Harder to Make Money
After such a sustained bullish environment, lots of company valuations have started to look expensive, raising the spectre of an imminent sell-off with the high volatility already experienced so far in 2022 likely to remain for the year. In particular, the tech stocks that have been the darlings of equity markets for the last few years now look under threat.
“But then again, it could pay dividends to be more defensive,’’ Jones said. “For the savvy investor, volatility brings potential opportunity while for the more naïve it may be a harder year, particularly for those who don’t pay attention to risk management,” adding that simple ways of reducing your risk is to only invest what you can afford to lose, to manage your stops and to spread your risk rather than put all your money on the next “hot thing”.
However, on the topic of the time-worn favourite hedge against inflation, gold, Jones sounded a cautionary note.
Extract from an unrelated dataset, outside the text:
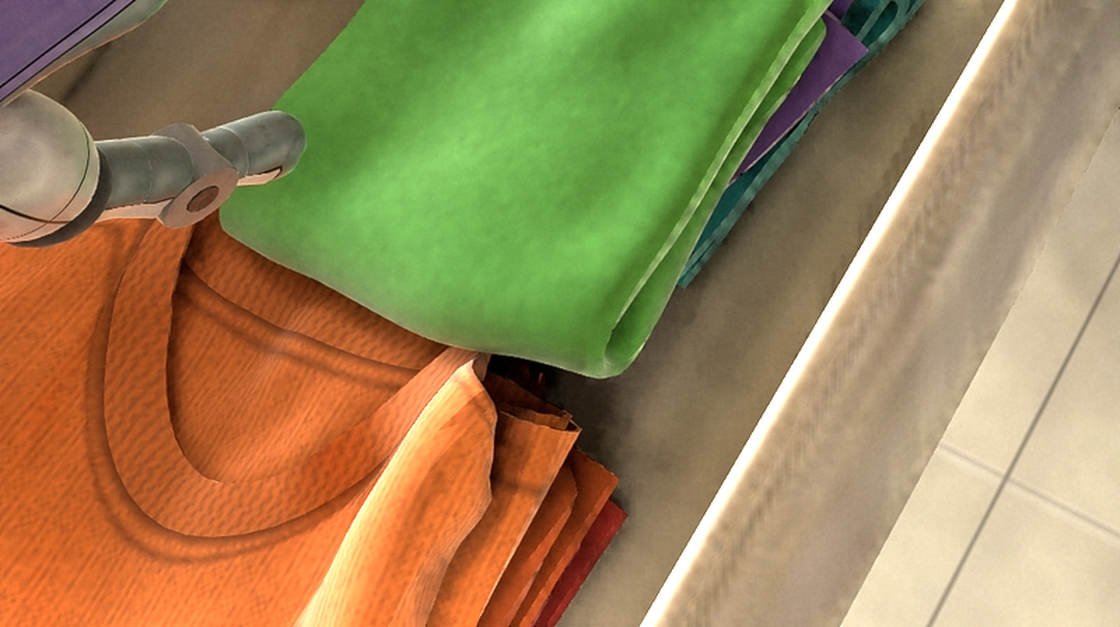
The precious metal hasn’t rallied thus far despite all the concerns over inflation so those pinning their hopes on 2022 being gold’s year may yet be disappointed.
2022’s Best Opportunities
So where to look for the trending themes of this year? Although the past is no reliable guarantee of the future, if we look at the last quarter of 2021 as a guide then commodities are likely to remain the focus of attention but as well as this oldest of sectors some of the newest entrants may well feature heavily too, according to Chebib.
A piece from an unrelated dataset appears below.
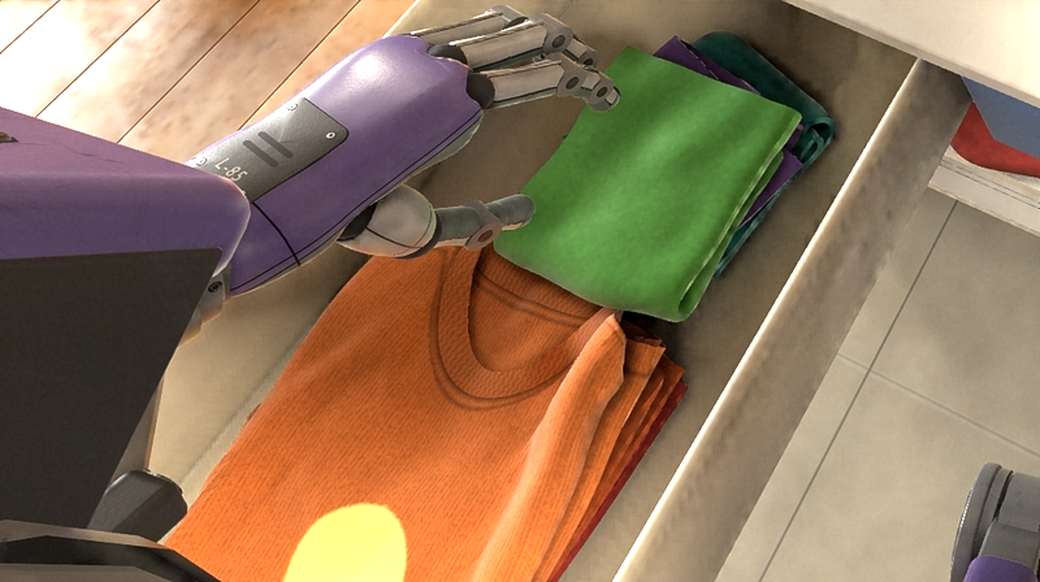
“NFTs are not going away and although we’re going through a crypto winter currently with the prices dropping, it’s just a matter of time before it pops again,” said Chebib, adding that equities of the companies involved in the metaverse may also prove popular.
Tips from fellow members of your tribe on these forums are likely to continue having a role in a world consumed by social media forums and online communities. The question then remains: is it really the best source of investment advice - based on the evidence? Perhaps not.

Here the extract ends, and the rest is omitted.